Various research activities have been conducted in the field of electromyography and few of its applications in specific areas are presented here:
2.1 An EMG-Controlled Graphic Interface Considering Wearability
Here EMG signal is used to control a graphical interface by classifying the wrist motion using fuzzy min-max neural network.
“Human Computer Interaction (HCI) technology using a bioelectric signal such an electromyogram (EMG), an electroencephalogram (EEG) and an electrooculogram (EOG) is considered an alternative to conventional input devices such as a keyboard or a mouse. Among these bioelectric signals, an EMG can be used as a control source for an intuitive and natural HCI because EMGs represent electrical activity of muscles.”
2.2 Bioelectric Control of a 757 Class High Fidelity Aircraft Simulation
It demonstrates bioelectric flight control of 757 class simulation aircraft landing at San Francisco International Airport. The physical instrumentality of a pilot control stick is not used. A pilot closes a fist in empty air and performs control movements which are captured by a dry electrode array on the arm, analyzed and routed through a flight director permitting full pilot outer loop control of the simulation.
“The basic block shows the steps used to record, extract and sense flight control gestures. The Bioelectric signals passed through three steps to be interpreted as gestures: pre- processing, feature vector formation, and gesture recognition. The pre-processing stages consist of electrode placement and filtering. The remaining two steps, forming feature vectors and recognizing gestures, have many potential implementations. Typical features used for signals includes moving averages of absolute values, neural network weights, Auto-Regression (AR) and mel-cepstrum coefficients, principal components, weighted factors, measures of slope and acceleration of transform coefficients, Short-Time Fourier Transforms (STFT), and wavelet decompositions. Pattern recognition models that might be used to perform pattern recognition include simple threshold indicators, neural networks, linear separators, or HMMs.”
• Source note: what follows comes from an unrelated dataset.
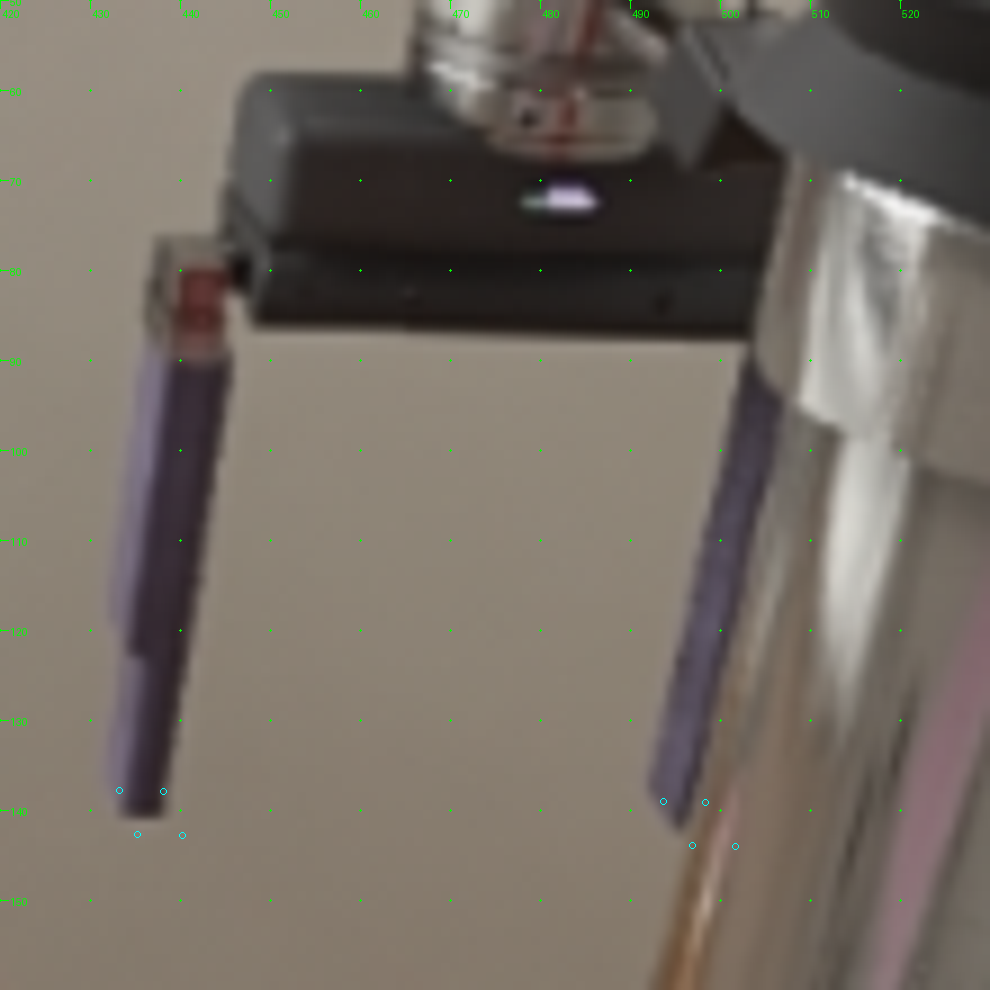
2.3 Using Singular Eigen values of Wavelet Coefficient as the input of SVM to recognize motion Patterns of the Hand
“Considering the non-steady character of electromyography signal, wavelet transform is employed to analyze electromyography on the basis of acquired signals that have been preprocessed earlier, consequently singular value decomposition of a wavelet coefficient matrix is adopted to extract features of surface electromyography and the Directed Acyclic Graph Support Vector Machine algorithm is utilized to implement the multi-motion pattern recognition of surface electromyography.”
2.4 Wavelet Analysis of Surface Electromyography Signals
“Fast Fourier Transform (FFT) is one of the most common methods for analyzing the signal whether it is filtered or not. Another DSP technique is referred to as Wavelet analysis, a method that is gaining more use in analyzing SEMG signals. Both DWT and WPT use analytical wavelets called “mother wavelet,” which comes in different sets or “families.” Wavelet analysis has the advantage over FFT as it provides the frequency contents of the signal over the time period that is being analyzed. SEMG signals were collected from a muscle under sustained contractions for 4 seconds with different loads. The raw signals were analyzed using FFT, DWT and WPT in Lab VIEW® using its Signal Processing Toolset. Using Wavelet analysis the SEMG signal was decomposed into its frequency content form and then was reconstructed.”